State Democratic Party Chair Tina Podlodowski said, “I’m especially thrilled with Manka Dinghra’s strong performance in the 45th District — we were optimistic, but this is even better than expected.” She said Dinghra’s victory “has put us in a great position for November’s general election, when turnout will be higher and even more favorable for Democrats.”

Conceding defeat, Englund noted that the contest nonetheless made history with “two women candidates of Asian heritage running in the most expensive and important legislative race in Washington state.”

The 45th District seat fell vacant last year following the death of Republican Senator Andy Hill.

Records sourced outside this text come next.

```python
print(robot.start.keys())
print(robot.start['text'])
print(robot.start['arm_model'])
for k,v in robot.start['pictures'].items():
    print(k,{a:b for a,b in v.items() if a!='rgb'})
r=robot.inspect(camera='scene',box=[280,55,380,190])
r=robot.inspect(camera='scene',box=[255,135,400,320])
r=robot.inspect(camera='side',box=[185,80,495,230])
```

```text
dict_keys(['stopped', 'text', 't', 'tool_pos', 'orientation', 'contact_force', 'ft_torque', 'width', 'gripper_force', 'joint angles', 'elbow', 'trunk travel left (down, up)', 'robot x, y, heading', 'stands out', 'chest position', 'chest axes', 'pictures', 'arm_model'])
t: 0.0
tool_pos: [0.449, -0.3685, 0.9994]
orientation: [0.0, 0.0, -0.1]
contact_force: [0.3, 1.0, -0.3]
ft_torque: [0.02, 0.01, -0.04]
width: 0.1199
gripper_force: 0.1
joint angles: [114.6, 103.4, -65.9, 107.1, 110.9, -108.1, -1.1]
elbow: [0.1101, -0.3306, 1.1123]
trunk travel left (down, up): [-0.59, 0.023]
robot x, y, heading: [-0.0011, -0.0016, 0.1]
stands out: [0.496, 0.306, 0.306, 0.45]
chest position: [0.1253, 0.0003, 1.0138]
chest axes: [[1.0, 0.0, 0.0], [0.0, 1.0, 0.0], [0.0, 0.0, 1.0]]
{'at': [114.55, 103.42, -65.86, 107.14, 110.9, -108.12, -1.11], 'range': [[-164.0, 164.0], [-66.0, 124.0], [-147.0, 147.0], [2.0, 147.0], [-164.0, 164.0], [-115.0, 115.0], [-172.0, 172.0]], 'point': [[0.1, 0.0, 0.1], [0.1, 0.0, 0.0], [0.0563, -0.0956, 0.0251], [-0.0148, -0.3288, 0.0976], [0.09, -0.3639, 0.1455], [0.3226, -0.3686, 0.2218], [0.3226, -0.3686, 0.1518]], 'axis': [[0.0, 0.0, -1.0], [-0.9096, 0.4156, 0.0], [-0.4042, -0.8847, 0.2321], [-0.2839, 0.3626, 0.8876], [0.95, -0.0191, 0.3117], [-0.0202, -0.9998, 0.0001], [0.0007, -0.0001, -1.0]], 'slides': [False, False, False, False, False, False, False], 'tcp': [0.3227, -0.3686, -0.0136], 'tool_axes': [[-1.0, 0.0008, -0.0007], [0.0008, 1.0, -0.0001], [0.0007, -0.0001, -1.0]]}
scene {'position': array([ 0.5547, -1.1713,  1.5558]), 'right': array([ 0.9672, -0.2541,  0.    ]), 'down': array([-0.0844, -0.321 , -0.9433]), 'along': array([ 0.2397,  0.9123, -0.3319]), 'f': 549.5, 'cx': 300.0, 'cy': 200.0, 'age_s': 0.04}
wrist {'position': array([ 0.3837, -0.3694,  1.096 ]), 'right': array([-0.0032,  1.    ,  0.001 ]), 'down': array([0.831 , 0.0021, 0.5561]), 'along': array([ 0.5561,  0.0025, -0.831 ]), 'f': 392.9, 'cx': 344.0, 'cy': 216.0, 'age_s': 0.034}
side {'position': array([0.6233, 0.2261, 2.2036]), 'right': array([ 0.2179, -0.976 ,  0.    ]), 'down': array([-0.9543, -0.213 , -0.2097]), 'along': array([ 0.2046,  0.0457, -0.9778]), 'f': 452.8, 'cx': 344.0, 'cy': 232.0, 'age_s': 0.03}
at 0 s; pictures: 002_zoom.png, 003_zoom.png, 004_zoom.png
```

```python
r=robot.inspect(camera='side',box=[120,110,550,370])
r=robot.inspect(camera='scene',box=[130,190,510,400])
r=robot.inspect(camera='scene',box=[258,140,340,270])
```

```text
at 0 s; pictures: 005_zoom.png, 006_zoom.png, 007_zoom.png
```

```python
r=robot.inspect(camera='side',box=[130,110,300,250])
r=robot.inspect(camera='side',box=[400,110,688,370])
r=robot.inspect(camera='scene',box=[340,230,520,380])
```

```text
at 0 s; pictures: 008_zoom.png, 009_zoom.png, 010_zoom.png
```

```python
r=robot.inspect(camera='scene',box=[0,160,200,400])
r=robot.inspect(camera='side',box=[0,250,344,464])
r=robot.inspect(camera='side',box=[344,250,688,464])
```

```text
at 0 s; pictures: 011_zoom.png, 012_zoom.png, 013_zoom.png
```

Shekar Narasimhan, founder and co-chair of the Asian American and Pacific Islander Victory Fund, said it was time to rally behind Dinghra, who would become the first Sikh woman elected to a state legislature. He said she carried the endorsement of former Washington State Gov. Gary Locke and Rep. Pramila Jayapal (D-Washington). The fund, which has also endorsed her, is the first and only Asian American Super PAC.

Narasimhan hoped that the Indian-American community is “prepared to stand up and join the AAPI Victory Fund to make this happen.”

Longtime Democratic Party and community activist, Varun Nikore, president of the AAPI Victory Fund, said, “Quite likely, this is the most consequential political race for the Sikh-American community since Dilip Singh Saund was first elected 60 years ago.”

Nikore said the congressman was a “true trailblazer as the first Indian and Asian-American congressman.” Because Dhingra’s victory would also give Democrats the lead in the state Senate, he said, “the entire West Coast from California to Oregon to Washington State will be a wall of blue.  The significance of this race for our community and the nation cannot be understated.”

Nikore said the fact that both Saund and Manka are Sikhs is “symbolic and significant,” especially at a time when incidents of hate violence have been increasing since the presidential election.

“I’m hopeful that having a legislator of this background could serve as a calming influence,” Nikore said.

In the aftermath of the 9/11 terrorist attacks, Dhingra served on the Seattle Police Department’s Muslim, Arab and Sikh Advisory Council to address hate crime issues in the region, particularly when these groups and others were being targeted.

During the run-up to the primary, Dhingra was endorsed by Democratic Governor Jay Inslee, Locke, Sen. Patty Murray (D-Wash.) and Reps. Suzan DelBene and Adam Smith, and Washington State Attorney General Bob Ferguson.

Dhingra has lived in the 45th District for more than 20 years. The district is said to be 15 percent Asian-American with a significant population of Indians, the majority of whom work for Microsoft, based in Redmond.